Abdülhamid’in söz konusu deprem sırasındaki tavrını sayfalarına taşıyan The New York Times, anlatılanların doğruluğunun teyit olunduğunu belirttikten sonra; “öyle gözüküyor ki Abdülhamid kaderine rıza göstermiş ve yaşananları tevekkülle karşılamıştı” diye yorumda bulunmuştu.
Sultan Abdülhamid’in Kızı Ayşe Osmanoğlu da tanık olduğu o anı hatıralarında:
"Cümlemiz ellerimizi açarak Cenab-ı Hakk’a dua edip sığındık. Akıllarımızı başlarımıza topladık. Bize gayret gelmişti. O zaman ‘Aman, Efendimize ne oldu?’ diye pencerelere koştuk. Bakmaya başladık. Salon karmakarışık olmuştu. Hiç kimse yerinde değildi. Babam, yalnız başına, tahtının önünde kılıcına dayanmış, ayakta duruyor, Ezan-ı Muhammedi’yi dinliyordu. Yavaş yavaş herkes sükûnete geldi. Paşalar, beyler yerlerini almaya başladılar. Babam, metanetle tahtına oturdu. ‘- Muayede başlasın!’ emrini verdi. Muzıka çalmaya başladı. Muayede devam etti. Babamı böyle görünce hepimiz sevinçle birbirimizi tebrik ettik, geçmiş olsun dedik. Sonradan işittiğimize göre kırılan camdan birçok kimse kendilerini dışarı atmış. Avizelerin düşen parçasının 700 kilo ağırlığında olduğunu söylediler.”
şeklinde tasvir etmiştir.
Kansas City Daily Journal ise depremin gerçekleşmesinden çokça zaman evvel okuyucularına tanıttığı Abdülhamid ile ilgili sayfalarında şu ifadelere yer vermişti:
“Günümüzde Abdülhamid’i şüphe uyandırıcı bir korkak olarak kabul etmek modadır. Korkaklık Osmanlı Hanedanı’nın hiçbir zaman vasfı olmamıştır. Hanedan’ın her bir ferdi kalıtsal olarak cesaret yüklüdür.
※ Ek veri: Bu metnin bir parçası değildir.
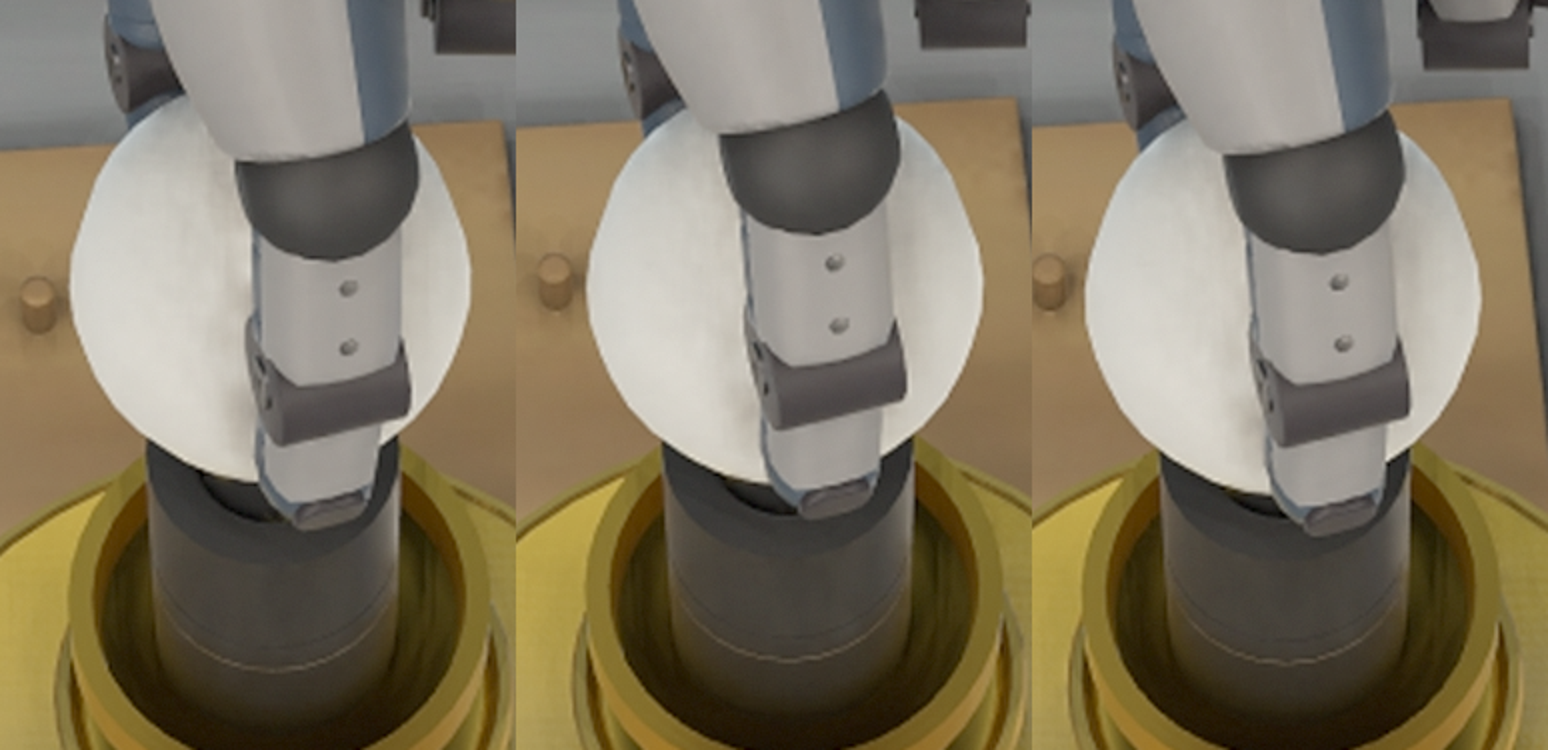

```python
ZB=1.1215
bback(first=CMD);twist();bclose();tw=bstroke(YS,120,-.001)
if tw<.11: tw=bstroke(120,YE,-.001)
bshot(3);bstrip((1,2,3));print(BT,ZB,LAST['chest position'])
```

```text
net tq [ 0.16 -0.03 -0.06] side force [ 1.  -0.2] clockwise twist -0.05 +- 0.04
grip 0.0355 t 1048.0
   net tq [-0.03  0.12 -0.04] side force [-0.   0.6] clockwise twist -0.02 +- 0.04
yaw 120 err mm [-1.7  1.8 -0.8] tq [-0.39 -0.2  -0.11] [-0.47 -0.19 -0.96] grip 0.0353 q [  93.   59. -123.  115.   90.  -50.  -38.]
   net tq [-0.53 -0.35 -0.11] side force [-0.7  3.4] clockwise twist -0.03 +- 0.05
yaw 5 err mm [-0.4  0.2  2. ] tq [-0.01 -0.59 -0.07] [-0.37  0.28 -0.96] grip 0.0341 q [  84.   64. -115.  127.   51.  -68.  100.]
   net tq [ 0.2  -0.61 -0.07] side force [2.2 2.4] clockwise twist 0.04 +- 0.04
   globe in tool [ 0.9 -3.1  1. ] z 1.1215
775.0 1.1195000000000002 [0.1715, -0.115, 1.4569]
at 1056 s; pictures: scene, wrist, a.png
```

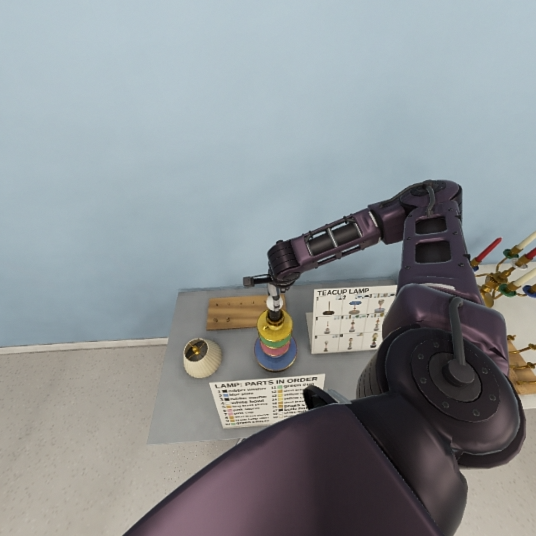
Abdülhamid, hanedan kuşağına ait olduğunu göstermek için gerekli olan cesaret kanıtını -93 Harbi sırası ve sonrasında- yeterince sergilemiştir.
Sultan Abdülhamid’in deprem sırasındaki cesaret ve metanetine hayran olan ve kendisini imrenerek kutlayan çağdaşı bir isim daha vardı: Alman İmparatoru William.
İstanbul gazeteleri depremin hemen ardından İmparator William’ın Sultan Abdülhamid’e göndermiş olduğu ‘geçmiş olsun telgrafı’ metnini yayınlamışlardı. Söz konusu telgrafın Türkçe metni şöyleydi:
“İçeride Bayramlaşma töreni esnasında Majestelerinin büyük bir tehlikeye maruz kaldığını ve Tanrı'nın Majestelerinin değerli hayatını nasıl açıkça koruduğunu derin bir heyecan ile yeni öğrendim.
Tehlikeden kurtulması dolayısıyla Majestelerine en içten tebriklerimi sunarken, ayrıca tehlike sırasında sergilediği tutum ve törende bulunan yabancılara cesaret örneği olması yönüyle de Majestelerine olan hayranlığımı gizleyemiyorum.
Majestelerini merhametinde muhafaza etmesi ve kutsal emanetinde tutması için Tanrı’ya dua ediyorum.”